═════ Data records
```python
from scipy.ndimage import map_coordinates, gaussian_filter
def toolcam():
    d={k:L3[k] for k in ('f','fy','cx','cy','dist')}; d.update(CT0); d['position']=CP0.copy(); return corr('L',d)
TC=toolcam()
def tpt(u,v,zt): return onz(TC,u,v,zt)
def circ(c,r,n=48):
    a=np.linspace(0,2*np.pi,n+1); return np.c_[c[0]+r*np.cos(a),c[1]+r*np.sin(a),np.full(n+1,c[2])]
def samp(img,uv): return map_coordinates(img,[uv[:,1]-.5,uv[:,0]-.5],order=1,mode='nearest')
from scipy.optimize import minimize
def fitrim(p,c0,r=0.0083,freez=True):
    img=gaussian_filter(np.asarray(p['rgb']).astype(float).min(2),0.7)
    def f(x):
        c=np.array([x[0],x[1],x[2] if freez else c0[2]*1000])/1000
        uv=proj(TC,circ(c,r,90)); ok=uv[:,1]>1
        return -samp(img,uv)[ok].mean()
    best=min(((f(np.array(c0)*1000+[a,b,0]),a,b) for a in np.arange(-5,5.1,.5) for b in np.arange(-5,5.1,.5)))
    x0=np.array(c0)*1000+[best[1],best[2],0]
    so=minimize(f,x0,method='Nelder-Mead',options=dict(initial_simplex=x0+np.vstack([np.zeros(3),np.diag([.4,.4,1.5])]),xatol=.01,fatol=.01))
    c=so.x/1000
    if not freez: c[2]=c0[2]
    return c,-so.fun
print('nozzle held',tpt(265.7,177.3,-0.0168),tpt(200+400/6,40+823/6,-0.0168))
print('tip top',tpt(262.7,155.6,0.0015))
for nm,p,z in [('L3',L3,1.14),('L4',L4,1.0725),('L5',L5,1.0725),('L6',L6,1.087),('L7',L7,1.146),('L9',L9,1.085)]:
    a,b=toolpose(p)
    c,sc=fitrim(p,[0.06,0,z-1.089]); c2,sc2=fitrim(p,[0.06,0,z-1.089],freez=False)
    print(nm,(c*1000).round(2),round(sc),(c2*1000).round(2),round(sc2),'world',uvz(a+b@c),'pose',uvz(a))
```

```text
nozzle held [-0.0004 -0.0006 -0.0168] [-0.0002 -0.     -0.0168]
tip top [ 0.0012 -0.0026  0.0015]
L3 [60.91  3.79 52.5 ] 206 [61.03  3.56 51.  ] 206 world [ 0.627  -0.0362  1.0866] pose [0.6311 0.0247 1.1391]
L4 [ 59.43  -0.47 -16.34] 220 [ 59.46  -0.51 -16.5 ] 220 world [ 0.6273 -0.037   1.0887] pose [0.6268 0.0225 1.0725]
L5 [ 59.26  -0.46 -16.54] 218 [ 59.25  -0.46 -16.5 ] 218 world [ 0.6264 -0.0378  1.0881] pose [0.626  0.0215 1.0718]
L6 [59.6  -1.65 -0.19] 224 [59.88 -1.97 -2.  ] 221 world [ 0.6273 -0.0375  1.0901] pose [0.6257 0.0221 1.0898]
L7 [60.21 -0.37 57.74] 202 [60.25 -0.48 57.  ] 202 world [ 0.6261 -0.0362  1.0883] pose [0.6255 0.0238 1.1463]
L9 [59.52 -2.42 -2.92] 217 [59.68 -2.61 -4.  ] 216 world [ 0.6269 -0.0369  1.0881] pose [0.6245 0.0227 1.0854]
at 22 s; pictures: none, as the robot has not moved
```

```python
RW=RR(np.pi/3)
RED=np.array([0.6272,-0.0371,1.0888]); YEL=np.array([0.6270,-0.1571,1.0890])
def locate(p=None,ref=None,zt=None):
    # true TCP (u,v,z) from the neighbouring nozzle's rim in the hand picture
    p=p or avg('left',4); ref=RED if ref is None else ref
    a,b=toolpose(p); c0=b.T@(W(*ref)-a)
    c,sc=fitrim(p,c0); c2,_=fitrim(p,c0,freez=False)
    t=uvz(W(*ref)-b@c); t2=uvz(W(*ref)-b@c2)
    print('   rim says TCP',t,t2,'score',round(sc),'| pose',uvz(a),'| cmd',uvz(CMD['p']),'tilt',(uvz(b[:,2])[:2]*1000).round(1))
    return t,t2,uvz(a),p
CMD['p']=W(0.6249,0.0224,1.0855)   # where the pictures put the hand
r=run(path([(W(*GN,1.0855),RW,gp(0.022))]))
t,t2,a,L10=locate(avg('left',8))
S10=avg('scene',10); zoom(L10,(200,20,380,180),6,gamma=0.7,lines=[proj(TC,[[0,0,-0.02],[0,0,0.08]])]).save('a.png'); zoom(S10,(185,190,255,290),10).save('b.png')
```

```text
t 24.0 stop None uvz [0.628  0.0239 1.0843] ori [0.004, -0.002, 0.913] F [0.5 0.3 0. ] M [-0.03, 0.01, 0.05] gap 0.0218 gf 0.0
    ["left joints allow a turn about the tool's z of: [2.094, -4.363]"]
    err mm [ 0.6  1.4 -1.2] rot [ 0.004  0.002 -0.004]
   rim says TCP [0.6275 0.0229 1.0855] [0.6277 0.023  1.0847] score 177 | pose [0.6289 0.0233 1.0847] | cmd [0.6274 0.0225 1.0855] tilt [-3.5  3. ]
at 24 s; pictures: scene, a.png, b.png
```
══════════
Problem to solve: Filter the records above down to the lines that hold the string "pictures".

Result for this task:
at 22 s; pictures: none, as the robot has not moved
CMD['p']=W(0.6249,0.0224,1.0855)   # where the pictures put the hand
at 24 s; pictures: scene, a.png, b.png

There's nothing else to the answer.